Torino antifascista. Picchiata dalla polizia insieme ai miei studenti
Sembrava tutto finito, il Fuan si era allontanato, gli studenti avevano intonato “Bella ciao” e stavamo per tornare al nostro lavoro, quando improvvisamente la carica, gli scudi e i manganelli addosso
Poco più di un mese fa la polizia in assetto antisommossa saliva le scale del Campus Luigi Einaudi, università di Torino. Un’immagine forte, inquietante, per chi, come chi scrive, insegna, studia, lavora in università.
Seguivano cariche. Tutto “a protezione” di un’iniziativa del Fuan con la presenza dell’assessore regionale di Fratelli d’Italia. Il diritto di contestazione impedito, studenti bloccati nelle aule, lezioni interrotte.
La risposta è stata una assemblea antifascista, viva e intensa, partecipatissima da studenti e anche docenti, mentre, come si suol dire, assordante era stato il silenzio del rappresentante della comunità accademica, il rettore.

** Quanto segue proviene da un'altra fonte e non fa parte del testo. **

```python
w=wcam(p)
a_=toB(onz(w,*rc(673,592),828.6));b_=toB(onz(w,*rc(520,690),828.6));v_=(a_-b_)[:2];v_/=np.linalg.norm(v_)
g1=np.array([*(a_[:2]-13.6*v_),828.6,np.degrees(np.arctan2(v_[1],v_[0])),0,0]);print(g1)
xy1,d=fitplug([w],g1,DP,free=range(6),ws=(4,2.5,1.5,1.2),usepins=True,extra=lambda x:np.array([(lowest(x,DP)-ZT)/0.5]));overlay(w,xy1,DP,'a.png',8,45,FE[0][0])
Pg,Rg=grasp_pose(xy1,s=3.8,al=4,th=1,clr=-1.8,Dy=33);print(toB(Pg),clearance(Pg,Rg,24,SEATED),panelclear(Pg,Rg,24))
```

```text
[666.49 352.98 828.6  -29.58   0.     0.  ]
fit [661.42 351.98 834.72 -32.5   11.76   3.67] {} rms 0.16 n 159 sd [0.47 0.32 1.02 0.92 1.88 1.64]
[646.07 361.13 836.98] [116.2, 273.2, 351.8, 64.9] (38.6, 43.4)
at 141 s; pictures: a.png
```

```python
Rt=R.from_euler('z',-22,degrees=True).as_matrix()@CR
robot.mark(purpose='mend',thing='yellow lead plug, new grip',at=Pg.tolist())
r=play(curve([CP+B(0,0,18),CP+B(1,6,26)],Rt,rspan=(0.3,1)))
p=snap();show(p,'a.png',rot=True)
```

Martedì scorso, la scena si è ripetuta, questa volta appena fuori dai cancelli dell’università. Mentre gli agenti della Digos riprendevano dai locali dell’università (domanda: chi li ha autorizzati?), null’altro che inizialmente il normale passaggio di persone in un campus universitario, un ingente schieramento di polizia bloccava la strada. A quanto abbiamo appreso, erano stati chiamati dal Fuan che intendeva distribuire volantini, e prontamente accorsi; chiamati a priori, prima di qualsivoglia necessità di intervento a tutela dell’ordine pubblico, ovvero della sicurezza di tutti – e sottolineo tutti. Una sorta di scorta personale? Solo una considerazione, particolarmente dolorosa nel giorno dei funerali di Giulia Cecchettin: la stessa solerzia non c’è quando le donne chiamano temendo una violenza.
Abbiamo provato ad intervenire identificandoci come docenti e interloquendo con la dirigente di piazza, per poi frapporci fisicamente tra la polizia e gli studenti, con l’intento, forse un po’ ingenuo, ma doveroso verso gli studenti, di contribuire a garantire l’esercizio del diritto di contestazione senza violenza, senza interventi violenti della polizia, come da poco avvenuto. Sembrava tutto finito, il Fuan si era allontanato, gli studenti avevano intonato “Bella ciao” e stavamo per tornare al nostro lavoro, quando improvvisamente la carica, gli scudi e i manganelli addosso. La storia mia e della collega, Alice Cauduro, finisce al pronto soccorso, con sette giorni di prognosi, come quella di una studentessa con il braccio rotto; le cariche sono proseguite, altri studenti sono stati picchiati, uno studente è stato fermato e rilasciato all’alba.
Sporgeremo denuncia per l’aggressione violenta e gratuita subita da parte delle forze dell’ordine e chiediamo, sin d’ora, al rettore di intervenire presso la questura.
I due fatti, non isolati, ma scene ripetute, a Torino, come altrove, indicano una chiusura degli spazi di protesta e una repressione del dissenso che si inasprisce di decreto sicurezza in decreto sicurezza, e si è aggravata con un governo che, dal primo decreto sui rave, ha adottato un numero impressionante di decreti che criminalizzano la solidarietà, puniscono dissenso, migranti e disagio sociale; per tacere di un clima bellico, che delegittima il “nemico” e nega possibilità di espressione al pluralismo, al conflitto, alla critica, al ragionamento complesso.
Dagli attivisti del clima ai lavoratori della logistica agli interventi contro le occupazioni abitative, tra nuovi reati e abuso degli strumenti penali esistenti, la morsa si stringe.
L’espressione del dissenso è elemento costitutivo e imprescindibile della democrazia, come lo è l’esercizio del diritto di sciopero negato dalle precettazioni.
L’antifascismo è il fondamento della Repubblica e attraversa tutta la Costituzione: gli studenti in presidio lo stavano difendendo. L’università deve essere un luogo – antifascista – di costruzione di sapere critico, aperto alla partecipazione e al dissenso.
È un mondo a rovescio, non permettiamo che diventi la norma.